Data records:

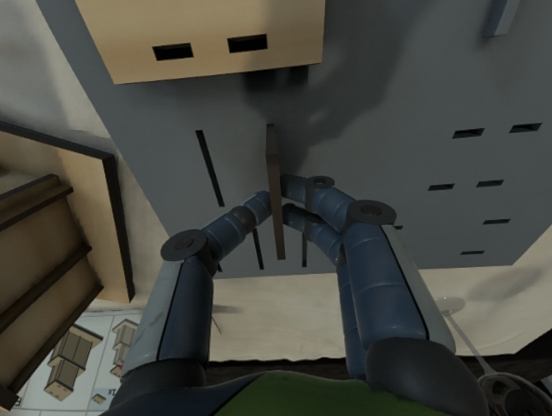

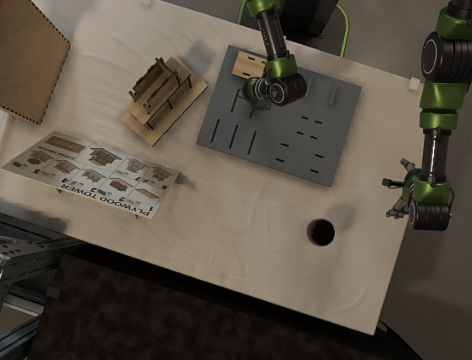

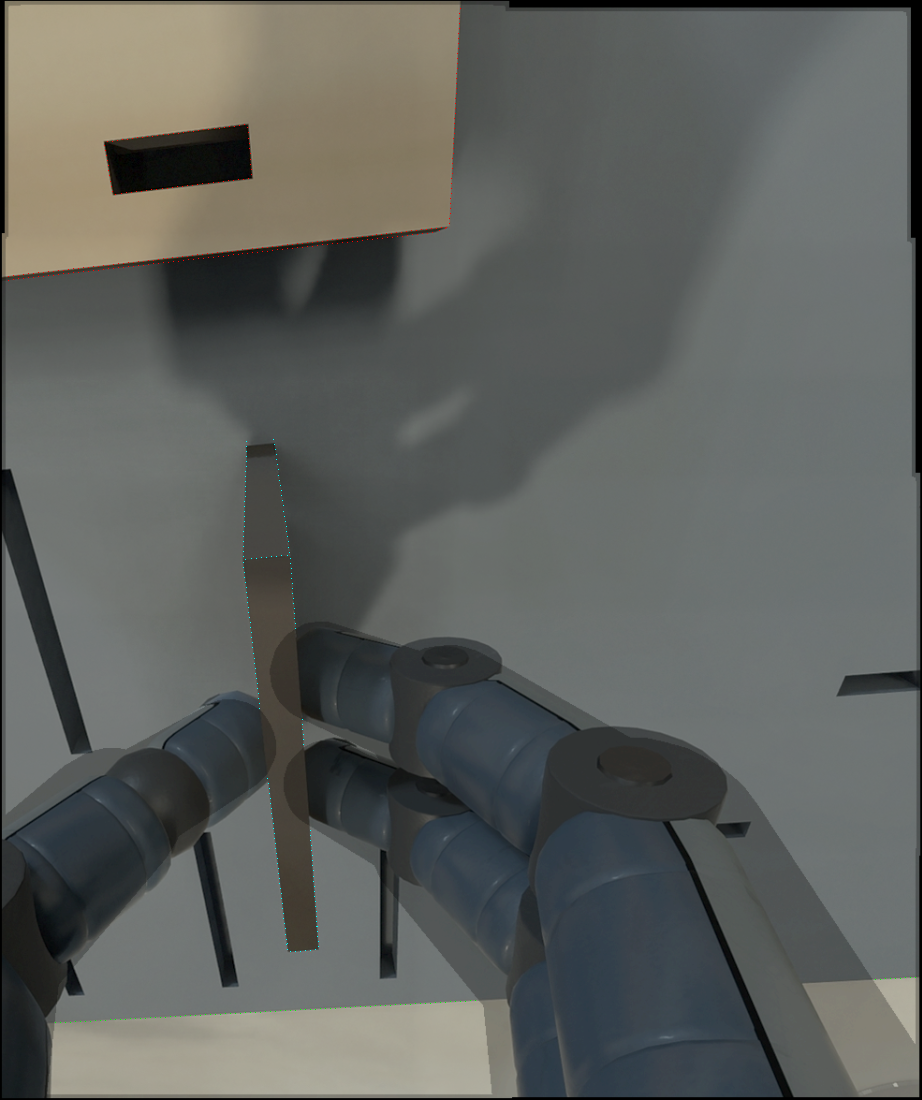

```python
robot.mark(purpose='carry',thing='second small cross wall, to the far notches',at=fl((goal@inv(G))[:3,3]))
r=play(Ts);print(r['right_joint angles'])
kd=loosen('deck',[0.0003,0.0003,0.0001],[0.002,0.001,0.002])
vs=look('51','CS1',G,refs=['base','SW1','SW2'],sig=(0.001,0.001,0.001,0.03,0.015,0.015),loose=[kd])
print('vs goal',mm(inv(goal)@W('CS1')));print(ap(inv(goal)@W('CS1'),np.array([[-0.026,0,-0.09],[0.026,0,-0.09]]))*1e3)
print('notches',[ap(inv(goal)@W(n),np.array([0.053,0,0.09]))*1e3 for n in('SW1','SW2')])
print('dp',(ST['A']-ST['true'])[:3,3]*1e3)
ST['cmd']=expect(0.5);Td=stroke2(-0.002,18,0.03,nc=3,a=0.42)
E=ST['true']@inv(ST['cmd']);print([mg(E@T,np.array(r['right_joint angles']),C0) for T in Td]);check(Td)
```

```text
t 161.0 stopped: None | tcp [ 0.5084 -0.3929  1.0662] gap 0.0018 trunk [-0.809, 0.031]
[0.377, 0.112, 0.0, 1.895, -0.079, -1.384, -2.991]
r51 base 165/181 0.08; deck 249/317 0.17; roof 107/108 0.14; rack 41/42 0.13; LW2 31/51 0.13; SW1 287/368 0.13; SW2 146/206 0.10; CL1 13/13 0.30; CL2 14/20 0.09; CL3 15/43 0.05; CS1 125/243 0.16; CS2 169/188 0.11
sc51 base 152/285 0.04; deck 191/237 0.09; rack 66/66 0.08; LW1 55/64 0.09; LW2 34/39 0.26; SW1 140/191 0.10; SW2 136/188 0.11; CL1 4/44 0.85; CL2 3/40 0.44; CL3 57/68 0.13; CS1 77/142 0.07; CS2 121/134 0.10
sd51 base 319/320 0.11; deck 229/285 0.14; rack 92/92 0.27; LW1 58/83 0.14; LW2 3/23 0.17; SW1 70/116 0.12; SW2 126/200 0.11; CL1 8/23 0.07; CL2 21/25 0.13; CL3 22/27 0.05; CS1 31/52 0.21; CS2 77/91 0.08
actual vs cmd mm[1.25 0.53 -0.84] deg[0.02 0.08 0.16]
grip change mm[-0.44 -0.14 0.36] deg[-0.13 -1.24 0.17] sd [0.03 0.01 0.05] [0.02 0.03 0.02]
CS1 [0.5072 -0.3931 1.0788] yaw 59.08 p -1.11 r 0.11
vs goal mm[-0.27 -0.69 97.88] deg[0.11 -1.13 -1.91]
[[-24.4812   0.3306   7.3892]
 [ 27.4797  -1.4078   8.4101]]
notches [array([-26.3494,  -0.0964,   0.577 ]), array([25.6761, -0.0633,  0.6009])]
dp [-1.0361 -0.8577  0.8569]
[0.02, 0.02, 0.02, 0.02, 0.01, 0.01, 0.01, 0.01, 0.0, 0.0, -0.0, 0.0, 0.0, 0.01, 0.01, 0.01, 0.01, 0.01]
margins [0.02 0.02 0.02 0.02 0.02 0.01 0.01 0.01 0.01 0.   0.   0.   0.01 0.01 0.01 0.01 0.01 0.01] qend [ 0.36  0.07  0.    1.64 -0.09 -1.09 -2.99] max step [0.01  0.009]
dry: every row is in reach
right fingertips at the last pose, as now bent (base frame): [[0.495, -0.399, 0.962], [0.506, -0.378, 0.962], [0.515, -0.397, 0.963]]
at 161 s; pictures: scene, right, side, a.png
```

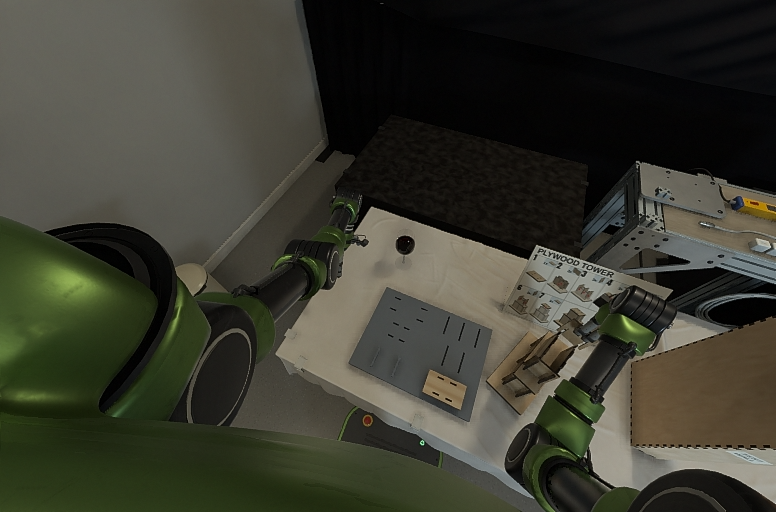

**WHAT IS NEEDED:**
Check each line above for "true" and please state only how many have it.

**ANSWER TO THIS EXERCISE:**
2